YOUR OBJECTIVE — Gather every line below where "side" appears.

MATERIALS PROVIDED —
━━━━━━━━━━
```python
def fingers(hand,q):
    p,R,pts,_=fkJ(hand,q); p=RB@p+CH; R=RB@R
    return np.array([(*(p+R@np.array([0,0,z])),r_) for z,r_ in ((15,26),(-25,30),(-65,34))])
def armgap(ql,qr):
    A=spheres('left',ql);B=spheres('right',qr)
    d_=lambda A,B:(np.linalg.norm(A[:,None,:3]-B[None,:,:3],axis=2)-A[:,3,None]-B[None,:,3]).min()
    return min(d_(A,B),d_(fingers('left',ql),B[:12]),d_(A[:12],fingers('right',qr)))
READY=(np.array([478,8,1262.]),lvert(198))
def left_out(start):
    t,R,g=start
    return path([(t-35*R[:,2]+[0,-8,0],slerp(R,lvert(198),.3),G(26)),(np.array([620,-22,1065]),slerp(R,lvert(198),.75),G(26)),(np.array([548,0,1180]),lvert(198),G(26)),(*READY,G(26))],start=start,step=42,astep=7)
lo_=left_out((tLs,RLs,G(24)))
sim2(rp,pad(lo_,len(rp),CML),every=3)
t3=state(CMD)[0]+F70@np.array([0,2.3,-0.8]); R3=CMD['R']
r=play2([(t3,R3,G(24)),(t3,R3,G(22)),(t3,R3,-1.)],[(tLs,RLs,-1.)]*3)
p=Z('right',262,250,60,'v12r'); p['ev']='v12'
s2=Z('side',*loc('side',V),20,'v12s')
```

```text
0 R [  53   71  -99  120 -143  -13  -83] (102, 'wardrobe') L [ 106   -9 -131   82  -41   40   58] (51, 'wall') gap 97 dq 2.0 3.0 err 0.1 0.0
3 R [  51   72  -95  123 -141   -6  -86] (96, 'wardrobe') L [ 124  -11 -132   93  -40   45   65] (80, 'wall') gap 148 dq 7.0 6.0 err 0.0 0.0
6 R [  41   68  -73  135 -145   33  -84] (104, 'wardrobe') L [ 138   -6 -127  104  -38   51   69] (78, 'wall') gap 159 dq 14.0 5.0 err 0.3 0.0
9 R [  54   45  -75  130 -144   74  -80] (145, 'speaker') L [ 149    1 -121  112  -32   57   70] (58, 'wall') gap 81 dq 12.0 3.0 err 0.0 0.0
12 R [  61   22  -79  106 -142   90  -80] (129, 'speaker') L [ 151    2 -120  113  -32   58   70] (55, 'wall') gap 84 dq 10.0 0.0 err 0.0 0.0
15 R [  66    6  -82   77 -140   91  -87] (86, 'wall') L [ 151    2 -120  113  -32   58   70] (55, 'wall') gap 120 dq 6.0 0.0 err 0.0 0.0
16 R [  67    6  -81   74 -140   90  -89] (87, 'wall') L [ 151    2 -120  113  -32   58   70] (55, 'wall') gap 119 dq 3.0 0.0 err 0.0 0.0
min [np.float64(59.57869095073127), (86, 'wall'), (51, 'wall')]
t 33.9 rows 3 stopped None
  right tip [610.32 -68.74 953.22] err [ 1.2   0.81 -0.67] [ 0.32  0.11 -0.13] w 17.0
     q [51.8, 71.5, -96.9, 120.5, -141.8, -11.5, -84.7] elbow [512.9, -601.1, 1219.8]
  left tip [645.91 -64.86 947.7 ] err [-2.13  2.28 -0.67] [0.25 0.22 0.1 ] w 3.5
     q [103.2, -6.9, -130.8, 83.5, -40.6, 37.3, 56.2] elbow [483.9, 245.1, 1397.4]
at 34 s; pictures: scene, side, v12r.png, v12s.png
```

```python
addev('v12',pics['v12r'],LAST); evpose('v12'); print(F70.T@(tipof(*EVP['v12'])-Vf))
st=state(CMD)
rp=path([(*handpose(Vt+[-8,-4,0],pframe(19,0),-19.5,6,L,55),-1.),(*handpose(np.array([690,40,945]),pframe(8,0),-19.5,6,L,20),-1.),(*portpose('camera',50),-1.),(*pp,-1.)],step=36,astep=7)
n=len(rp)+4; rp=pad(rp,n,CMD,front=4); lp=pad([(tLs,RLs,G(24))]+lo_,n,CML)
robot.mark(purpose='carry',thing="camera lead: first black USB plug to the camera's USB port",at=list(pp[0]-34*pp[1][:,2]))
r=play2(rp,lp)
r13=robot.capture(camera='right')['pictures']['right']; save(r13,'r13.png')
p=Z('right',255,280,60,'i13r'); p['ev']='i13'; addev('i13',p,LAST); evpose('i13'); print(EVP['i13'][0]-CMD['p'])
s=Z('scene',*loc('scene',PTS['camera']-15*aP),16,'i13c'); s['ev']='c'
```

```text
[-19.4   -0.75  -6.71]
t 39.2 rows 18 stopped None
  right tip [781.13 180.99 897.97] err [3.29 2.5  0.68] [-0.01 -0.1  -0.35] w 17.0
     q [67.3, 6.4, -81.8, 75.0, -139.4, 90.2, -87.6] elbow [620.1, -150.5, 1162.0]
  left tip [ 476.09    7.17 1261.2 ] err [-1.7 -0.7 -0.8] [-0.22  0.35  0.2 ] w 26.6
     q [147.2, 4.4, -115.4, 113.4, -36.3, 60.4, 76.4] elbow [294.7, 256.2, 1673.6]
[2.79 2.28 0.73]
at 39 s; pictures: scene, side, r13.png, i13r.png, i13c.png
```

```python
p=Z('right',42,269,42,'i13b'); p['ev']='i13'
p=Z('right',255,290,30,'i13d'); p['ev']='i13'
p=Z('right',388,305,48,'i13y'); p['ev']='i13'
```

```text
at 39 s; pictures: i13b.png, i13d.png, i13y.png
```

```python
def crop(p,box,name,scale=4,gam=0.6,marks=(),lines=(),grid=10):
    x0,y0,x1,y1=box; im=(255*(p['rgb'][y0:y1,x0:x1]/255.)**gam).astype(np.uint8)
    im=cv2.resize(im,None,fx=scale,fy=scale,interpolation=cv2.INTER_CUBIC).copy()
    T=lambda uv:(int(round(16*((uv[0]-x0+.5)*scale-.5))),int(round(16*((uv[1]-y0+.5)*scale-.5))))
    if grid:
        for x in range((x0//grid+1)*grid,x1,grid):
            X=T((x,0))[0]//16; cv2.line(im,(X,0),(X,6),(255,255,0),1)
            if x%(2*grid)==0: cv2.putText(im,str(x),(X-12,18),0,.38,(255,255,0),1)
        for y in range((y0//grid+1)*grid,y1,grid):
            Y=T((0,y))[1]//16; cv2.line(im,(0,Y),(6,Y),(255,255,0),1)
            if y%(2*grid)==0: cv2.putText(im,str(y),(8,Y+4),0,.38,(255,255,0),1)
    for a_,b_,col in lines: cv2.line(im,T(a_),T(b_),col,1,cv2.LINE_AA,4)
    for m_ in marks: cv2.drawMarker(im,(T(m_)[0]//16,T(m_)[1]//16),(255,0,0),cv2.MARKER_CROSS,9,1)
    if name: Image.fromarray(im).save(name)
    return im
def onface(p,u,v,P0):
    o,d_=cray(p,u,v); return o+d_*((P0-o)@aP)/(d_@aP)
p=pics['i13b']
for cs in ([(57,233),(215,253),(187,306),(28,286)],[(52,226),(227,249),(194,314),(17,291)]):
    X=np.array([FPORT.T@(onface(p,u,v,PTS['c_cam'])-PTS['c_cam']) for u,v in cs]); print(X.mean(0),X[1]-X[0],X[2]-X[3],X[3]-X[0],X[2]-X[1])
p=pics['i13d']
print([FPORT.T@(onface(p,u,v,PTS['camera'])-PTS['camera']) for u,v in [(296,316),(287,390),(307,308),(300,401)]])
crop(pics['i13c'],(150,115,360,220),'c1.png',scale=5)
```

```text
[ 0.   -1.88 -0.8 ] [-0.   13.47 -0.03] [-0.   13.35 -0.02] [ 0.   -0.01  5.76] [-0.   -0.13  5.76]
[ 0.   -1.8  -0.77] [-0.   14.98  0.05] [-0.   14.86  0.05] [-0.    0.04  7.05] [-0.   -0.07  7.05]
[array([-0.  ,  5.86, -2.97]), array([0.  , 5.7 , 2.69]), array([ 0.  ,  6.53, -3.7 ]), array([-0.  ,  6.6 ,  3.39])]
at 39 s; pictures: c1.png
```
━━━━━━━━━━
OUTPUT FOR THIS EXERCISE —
s2=Z('side',*loc('side',V),20,'v12s')
at 34 s; pictures: scene, side, v12r.png, v12s.png
at 39 s; pictures: scene, side, r13.png, i13r.png, i13c.png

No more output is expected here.